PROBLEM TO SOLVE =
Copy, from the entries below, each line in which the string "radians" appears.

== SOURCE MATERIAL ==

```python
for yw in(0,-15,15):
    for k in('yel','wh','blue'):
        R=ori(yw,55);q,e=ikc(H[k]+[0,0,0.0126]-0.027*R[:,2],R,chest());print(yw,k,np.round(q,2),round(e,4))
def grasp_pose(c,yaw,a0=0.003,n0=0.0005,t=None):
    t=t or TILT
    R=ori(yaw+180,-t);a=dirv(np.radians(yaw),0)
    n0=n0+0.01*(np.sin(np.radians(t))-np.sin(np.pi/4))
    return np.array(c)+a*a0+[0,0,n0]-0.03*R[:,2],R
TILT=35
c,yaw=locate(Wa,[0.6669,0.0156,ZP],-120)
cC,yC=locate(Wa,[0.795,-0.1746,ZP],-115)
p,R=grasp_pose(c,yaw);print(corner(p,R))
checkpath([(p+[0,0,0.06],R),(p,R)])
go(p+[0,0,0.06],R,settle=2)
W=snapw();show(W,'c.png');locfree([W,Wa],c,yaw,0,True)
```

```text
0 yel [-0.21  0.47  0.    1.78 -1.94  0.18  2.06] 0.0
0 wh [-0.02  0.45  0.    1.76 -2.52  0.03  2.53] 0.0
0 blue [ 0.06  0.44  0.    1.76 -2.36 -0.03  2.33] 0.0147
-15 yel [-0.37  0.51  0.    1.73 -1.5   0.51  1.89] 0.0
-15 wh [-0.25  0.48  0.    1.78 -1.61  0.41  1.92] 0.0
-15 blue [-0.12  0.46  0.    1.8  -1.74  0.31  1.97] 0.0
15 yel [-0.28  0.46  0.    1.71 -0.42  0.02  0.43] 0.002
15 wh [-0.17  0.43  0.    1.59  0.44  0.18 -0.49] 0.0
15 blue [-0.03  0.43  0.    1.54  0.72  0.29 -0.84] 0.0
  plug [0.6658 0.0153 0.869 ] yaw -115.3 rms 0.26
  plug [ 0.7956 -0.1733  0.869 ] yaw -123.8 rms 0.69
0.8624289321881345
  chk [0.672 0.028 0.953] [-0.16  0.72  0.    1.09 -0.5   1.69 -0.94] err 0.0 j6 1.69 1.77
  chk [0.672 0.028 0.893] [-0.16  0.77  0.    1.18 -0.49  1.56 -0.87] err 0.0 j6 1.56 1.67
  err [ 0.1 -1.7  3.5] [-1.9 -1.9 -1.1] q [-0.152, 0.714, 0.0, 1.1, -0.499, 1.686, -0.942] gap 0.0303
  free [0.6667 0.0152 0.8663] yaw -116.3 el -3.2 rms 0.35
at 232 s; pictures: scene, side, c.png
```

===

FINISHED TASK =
    R=ori(yaw+180,-t);a=dirv(np.radians(yaw),0)
    n0=n0+0.01*(np.sin(np.radians(t))-np.sin(np.pi/4))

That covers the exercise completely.